Dampak psikologis dari krisis iklim dapat dibagi menjadi beberapa kategori. Yang pertama dan paling jelas adalah trauma akut yang dipicu oleh bencana alam. Peristiwa ekstrem seperti banjir bandang, kekeringan berkepanjangan, atau badai dahsyat yang frekuensinya meningkat telah terbukti meninggalkan jejak psikologis mendalam. Individu yang selamat dari bencana, terutama yang kehilangan tempat tinggal, mata pencaharian, atau anggota keluarga, berisiko tinggi mengalami Gangguan Stres Pasca Trauma (PTSD), depresi, dan gangguan kecemasan umum. Menurut analisis laporan bencana dan intervensi psikososial, kelompok rentan seperti anak-anak dan lansia menjadi yang paling terdampak secara psikologis.
Kedua adalah eco-anxiety atau kecemasan iklim. Ini adalah perasaan cemas dan takut yang kronis tentang masa depan planet yang dirusak oleh perubahan iklim. Kecemasan iklim sering dialami oleh kaum muda yang merasa warisan lingkungan mereka terancam. Gejala yang muncul dapat berupa gangguan tidur, perasaan tidak berdaya, kelesuan emosional, dan rasa putus asa. Kondisi ini dapat berujung pada eco-paralysis, yaitu kondisi pasrah dan tidak bertindak karena merasa masalahnya terlalu besar untuk diatasi sendiri, yang secara tidak langsung menghambat upaya adaptasi dan mitigasi krisis iklim.
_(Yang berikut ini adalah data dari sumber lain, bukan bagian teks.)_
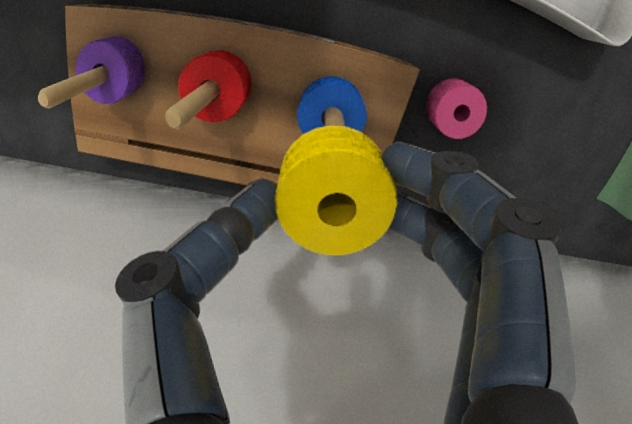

Ketiga adalah dampak tidak langsung melalui perubahan lingkungan fisik dan sosial. Peningkatan suhu global secara ekstrem, misalnya, telah terbukti berkorelasi dengan peningkatan agresi dan mudah tersulutnya emosi di masyarakat. Sebuah studi internasional yang menganalisis unggahan media sosial di berbagai negara menunjukkan bahwa ketika suhu mencapai di atas 35∘C, nada emosional unggahan warganet cenderung lebih negatif. Selain itu, polusi udara yang meningkat akibat kebakaran hutan dan emisi dapat memperburuk kondisi individu yang sudah memiliki gangguan kesehatan mental. WHO mencatat bahwa krisis iklim memperburuk beban kesehatan mental global yang sudah berat, di mana mayoritas penderita gangguan jiwa tidak menerima perawatan yang memadai.
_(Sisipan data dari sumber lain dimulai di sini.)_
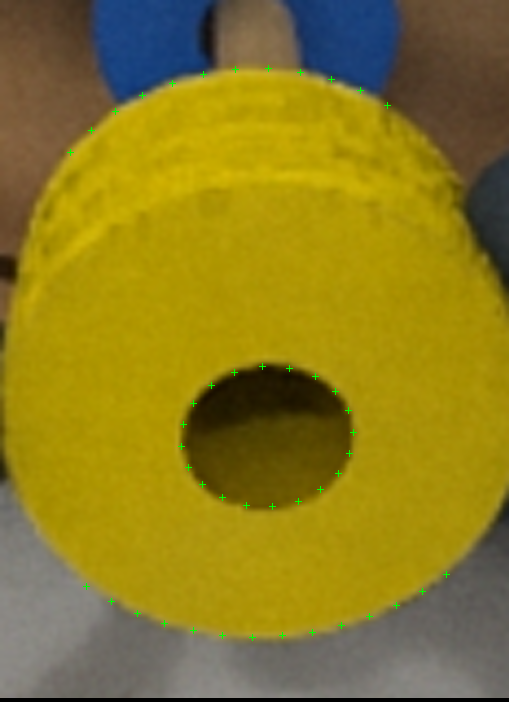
Melihat kompleksitas ini, penanganan Pemanasan Global harus mengintegrasikan aspek kesehatan mental dalam kebijakan iklim dan penanggulangan bencana. Pemerintah dan organisasi kesehatan perlu mengembangkan program dukungan psikososial yang berbasis komunitas dan mempromosikan literasi iklim. Resiliensi psikologis dapat dibangun melalui dukungan sosial yang kuat, efikasi diri kolektif, dan kemampuan untuk beradaptasi. Dengan mengakui dan menangani dampak mental ini secara serius, kita tidak hanya berjuang untuk menyelamatkan lingkungan, tetapi juga untuk menjaga kesejahteraan emosional generasi saat ini dan yang akan datang.